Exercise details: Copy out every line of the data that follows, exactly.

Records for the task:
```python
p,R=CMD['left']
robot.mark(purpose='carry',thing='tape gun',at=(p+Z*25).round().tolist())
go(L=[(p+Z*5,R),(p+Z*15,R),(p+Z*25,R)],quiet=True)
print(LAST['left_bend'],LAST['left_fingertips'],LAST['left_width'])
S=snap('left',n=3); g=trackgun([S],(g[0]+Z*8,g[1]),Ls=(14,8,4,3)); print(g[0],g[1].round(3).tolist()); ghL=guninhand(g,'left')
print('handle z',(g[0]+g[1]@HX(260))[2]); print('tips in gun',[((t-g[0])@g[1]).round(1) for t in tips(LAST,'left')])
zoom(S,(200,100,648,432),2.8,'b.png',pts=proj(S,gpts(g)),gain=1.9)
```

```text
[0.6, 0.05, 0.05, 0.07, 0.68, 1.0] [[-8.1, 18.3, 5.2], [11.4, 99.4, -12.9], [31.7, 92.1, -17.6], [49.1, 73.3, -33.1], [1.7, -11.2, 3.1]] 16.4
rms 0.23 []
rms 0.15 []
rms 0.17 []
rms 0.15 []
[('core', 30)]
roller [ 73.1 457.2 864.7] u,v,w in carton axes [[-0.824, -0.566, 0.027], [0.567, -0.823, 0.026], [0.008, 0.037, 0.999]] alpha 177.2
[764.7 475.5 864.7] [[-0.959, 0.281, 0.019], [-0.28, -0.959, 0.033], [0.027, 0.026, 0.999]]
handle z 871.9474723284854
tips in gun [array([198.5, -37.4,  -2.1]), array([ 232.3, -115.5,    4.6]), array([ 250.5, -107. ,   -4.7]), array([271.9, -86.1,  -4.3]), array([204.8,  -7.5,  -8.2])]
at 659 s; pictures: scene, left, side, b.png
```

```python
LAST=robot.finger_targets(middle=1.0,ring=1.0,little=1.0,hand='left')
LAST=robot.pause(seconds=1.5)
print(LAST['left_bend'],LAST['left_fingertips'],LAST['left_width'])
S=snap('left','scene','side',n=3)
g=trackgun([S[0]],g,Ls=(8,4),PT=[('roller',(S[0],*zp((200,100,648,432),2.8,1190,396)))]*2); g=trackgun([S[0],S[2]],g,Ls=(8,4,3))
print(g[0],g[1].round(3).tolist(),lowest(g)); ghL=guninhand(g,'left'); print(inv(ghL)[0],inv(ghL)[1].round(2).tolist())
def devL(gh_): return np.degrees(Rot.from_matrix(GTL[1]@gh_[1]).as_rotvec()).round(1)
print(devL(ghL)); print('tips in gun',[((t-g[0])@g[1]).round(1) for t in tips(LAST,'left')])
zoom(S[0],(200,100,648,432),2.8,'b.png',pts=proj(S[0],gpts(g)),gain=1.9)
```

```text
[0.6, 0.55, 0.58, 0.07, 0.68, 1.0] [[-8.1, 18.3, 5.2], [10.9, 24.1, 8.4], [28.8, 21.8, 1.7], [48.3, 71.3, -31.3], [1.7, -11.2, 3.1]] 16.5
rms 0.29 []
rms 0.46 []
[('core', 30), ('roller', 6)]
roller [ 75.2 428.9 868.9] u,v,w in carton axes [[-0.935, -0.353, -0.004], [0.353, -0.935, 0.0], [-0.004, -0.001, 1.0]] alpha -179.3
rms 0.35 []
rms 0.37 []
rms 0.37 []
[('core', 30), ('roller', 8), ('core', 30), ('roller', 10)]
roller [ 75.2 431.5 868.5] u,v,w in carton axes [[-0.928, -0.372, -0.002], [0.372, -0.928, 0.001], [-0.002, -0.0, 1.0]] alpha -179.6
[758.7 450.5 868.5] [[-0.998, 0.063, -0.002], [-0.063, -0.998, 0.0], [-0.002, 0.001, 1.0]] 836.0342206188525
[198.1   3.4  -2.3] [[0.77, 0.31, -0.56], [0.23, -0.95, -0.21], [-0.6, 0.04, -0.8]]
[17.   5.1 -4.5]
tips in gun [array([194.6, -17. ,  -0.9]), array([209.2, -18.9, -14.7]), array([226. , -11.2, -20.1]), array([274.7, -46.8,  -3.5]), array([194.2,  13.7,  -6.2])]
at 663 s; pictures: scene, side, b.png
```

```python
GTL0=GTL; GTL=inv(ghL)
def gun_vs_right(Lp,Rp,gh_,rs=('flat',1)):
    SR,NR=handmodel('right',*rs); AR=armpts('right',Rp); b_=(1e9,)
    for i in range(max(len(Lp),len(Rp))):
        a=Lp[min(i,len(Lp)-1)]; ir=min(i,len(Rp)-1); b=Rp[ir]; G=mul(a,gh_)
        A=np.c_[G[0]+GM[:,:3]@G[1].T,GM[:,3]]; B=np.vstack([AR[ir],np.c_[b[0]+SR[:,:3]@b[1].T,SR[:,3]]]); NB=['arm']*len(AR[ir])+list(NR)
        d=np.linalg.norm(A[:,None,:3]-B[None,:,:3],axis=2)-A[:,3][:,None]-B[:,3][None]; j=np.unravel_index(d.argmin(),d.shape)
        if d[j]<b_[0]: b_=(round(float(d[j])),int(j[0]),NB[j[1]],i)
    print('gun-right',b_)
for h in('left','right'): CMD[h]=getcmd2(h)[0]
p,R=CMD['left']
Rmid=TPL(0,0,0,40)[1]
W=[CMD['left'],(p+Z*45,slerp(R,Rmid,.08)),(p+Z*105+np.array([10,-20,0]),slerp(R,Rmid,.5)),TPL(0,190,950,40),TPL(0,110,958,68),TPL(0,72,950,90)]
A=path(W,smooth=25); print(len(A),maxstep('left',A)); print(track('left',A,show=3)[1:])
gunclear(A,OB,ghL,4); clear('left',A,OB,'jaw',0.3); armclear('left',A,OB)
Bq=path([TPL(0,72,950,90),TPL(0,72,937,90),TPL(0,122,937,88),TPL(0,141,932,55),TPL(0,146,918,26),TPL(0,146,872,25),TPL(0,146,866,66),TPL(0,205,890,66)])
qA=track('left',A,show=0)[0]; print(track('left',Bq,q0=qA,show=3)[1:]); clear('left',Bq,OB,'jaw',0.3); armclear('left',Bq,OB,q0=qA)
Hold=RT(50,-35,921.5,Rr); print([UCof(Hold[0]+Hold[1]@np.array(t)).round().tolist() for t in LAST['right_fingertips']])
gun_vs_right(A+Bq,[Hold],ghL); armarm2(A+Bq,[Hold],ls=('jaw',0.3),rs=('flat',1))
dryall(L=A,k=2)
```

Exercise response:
```python
p,R=CMD['left']
robot.mark(purpose='carry',thing='tape gun',at=(p+Z*25).round().tolist())
go(L=[(p+Z*5,R),(p+Z*15,R),(p+Z*25,R)],quiet=True)
print(LAST['left_bend'],LAST['left_fingertips'],LAST['left_width'])
S=snap('left',n=3); g=trackgun([S],(g[0]+Z*8,g[1]),Ls=(14,8,4,3)); print(g[0],g[1].round(3).tolist()); ghL=guninhand(g,'left')
print('handle z',(g[0]+g[1]@HX(260))[2]); print('tips in gun',[((t-g[0])@g[1]).round(1) for t in tips(LAST,'left')])
zoom(S,(200,100,648,432),2.8,'b.png',pts=proj(S,gpts(g)),gain=1.9)
```

```text
[0.6, 0.05, 0.05, 0.07, 0.68, 1.0] [[-8.1, 18.3, 5.2], [11.4, 99.4, -12.9], [31.7, 92.1, -17.6], [49.1, 73.3, -33.1], [1.7, -11.2, 3.1]] 16.4
rms 0.23 []
rms 0.15 []
rms 0.17 []
rms 0.15 []
[('core', 30)]
roller [ 73.1 457.2 864.7] u,v,w in carton axes [[-0.824, -0.566, 0.027], [0.567, -0.823, 0.026], [0.008, 0.037, 0.999]] alpha 177.2
[764.7 475.5 864.7] [[-0.959, 0.281, 0.019], [-0.28, -0.959, 0.033], [0.027, 0.026, 0.999]]
handle z 871.9474723284854
tips in gun [array([198.5, -37.4,  -2.1]), array([ 232.3, -115.5,    4.6]), array([ 250.5, -107. ,   -4.7]), array([271.9, -86.1,  -4.3]), array([204.8,  -7.5,  -8.2])]
at 659 s; pictures: scene, left, side, b.png
```

```python
LAST=robot.finger_targets(middle=1.0,ring=1.0,little=1.0,hand='left')
LAST=robot.pause(seconds=1.5)
print(LAST['left_bend'],LAST['left_fingertips'],LAST['left_width'])
S=snap('left','scene','side',n=3)
g=trackgun([S[0]],g,Ls=(8,4),PT=[('roller',(S[0],*zp((200,100,648,432),2.8,1190,396)))]*2); g=trackgun([S[0],S[2]],g,Ls=(8,4,3))
print(g[0],g[1].round(3).tolist(),lowest(g)); ghL=guninhand(g,'left'); print(inv(ghL)[0],inv(ghL)[1].round(2).tolist())
def devL(gh_): return np.degrees(Rot.from_matrix(GTL[1]@gh_[1]).as_rotvec()).round(1)
print(devL(ghL)); print('tips in gun',[((t-g[0])@g[1]).round(1) for t in tips(LAST,'left')])
zoom(S[0],(200,100,648,432),2.8,'b.png',pts=proj(S[0],gpts(g)),gain=1.9)
```

```text
[0.6, 0.55, 0.58, 0.07, 0.68, 1.0] [[-8.1, 18.3, 5.2], [10.9, 24.1, 8.4], [28.8, 21.8, 1.7], [48.3, 71.3, -31.3], [1.7, -11.2, 3.1]] 16.5
rms 0.29 []
rms 0.46 []
[('core', 30), ('roller', 6)]
roller [ 75.2 428.9 868.9] u,v,w in carton axes [[-0.935, -0.353, -0.004], [0.353, -0.935, 0.0], [-0.004, -0.001, 1.0]] alpha -179.3
rms 0.35 []
rms 0.37 []
rms 0.37 []
[('core', 30), ('roller', 8), ('core', 30), ('roller', 10)]
roller [ 75.2 431.5 868.5] u,v,w in carton axes [[-0.928, -0.372, -0.002], [0.372, -0.928, 0.001], [-0.002, -0.0, 1.0]] alpha -179.6
[758.7 450.5 868.5] [[-0.998, 0.063, -0.002], [-0.063, -0.998, 0.0], [-0.002, 0.001, 1.0]] 836.0342206188525
[198.1   3.4  -2.3] [[0.77, 0.31, -0.56], [0.23, -0.95, -0.21], [-0.6, 0.04, -0.8]]
[17.   5.1 -4.5]
tips in gun [array([194.6, -17. ,  -0.9]), array([209.2, -18.9, -14.7]), array([226. , -11.2, -20.1]), array([274.7, -46.8,  -3.5]), array([194.2,  13.7,  -6.2])]
at 663 s; pictures: scene, side, b.png
```

```python
GTL0=GTL; GTL=inv(ghL)
def gun_vs_right(Lp,Rp,gh_,rs=('flat',1)):
    SR,NR=handmodel('right',*rs); AR=armpts('right',Rp); b_=(1e9,)
    for i in range(max(len(Lp),len(Rp))):
        a=Lp[min(i,len(Lp)-1)]; ir=min(i,len(Rp)-1); b=Rp[ir]; G=mul(a,gh_)
        A=np.c_[G[0]+GM[:,:3]@G[1].T,GM[:,3]]; B=np.vstack([AR[ir],np.c_[b[0]+SR[:,:3]@b[1].T,SR[:,3]]]); NB=['arm']*len(AR[ir])+list(NR)
        d=np.linalg.norm(A[:,None,:3]-B[None,:,:3],axis=2)-A[:,3][:,None]-B[:,3][None]; j=np.unravel_index(d.argmin(),d.shape)
        if d[j]<b_[0]: b_=(round(float(d[j])),int(j[0]),NB[j[1]],i)
    print('gun-right',b_)
for h in('left','right'): CMD[h]=getcmd2(h)[0]
p,R=CMD['left']
Rmid=TPL(0,0,0,40)[1]
W=[CMD['left'],(p+Z*45,slerp(R,Rmid,.08)),(p+Z*105+np.array([10,-20,0]),slerp(R,Rmid,.5)),TPL(0,190,950,40),TPL(0,110,958,68),TPL(0,72,950,90)]
A=path(W,smooth=25); print(len(A),maxstep('left',A)); print(track('left',A,show=3)[1:])
gunclear(A,OB,ghL,4); clear('left',A,OB,'jaw',0.3); armclear('left',A,OB)
Bq=path([TPL(0,72,950,90),TPL(0,72,937,90),TPL(0,122,937,88),TPL(0,141,932,55),TPL(0,146,918,26),TPL(0,146,872,25),TPL(0,146,866,66),TPL(0,205,890,66)])
qA=track('left',A,show=0)[0]; print(track('left',Bq,q0=qA,show=3)[1:]); clear('left',Bq,OB,'jaw',0.3); armclear('left',Bq,OB,q0=qA)
Hold=RT(50,-35,921.5,Rr); print([UCof(Hold[0]+Hold[1]@np.array(t)).round().tolist() for t in LAST['right_fingertips']])
gun_vs_right(A+Bq,[Hold],ghL); armarm2(A+Bq,[Hold],ls=('jaw',0.3),rs=('flat',1))
dryall(L=A,k=2)
```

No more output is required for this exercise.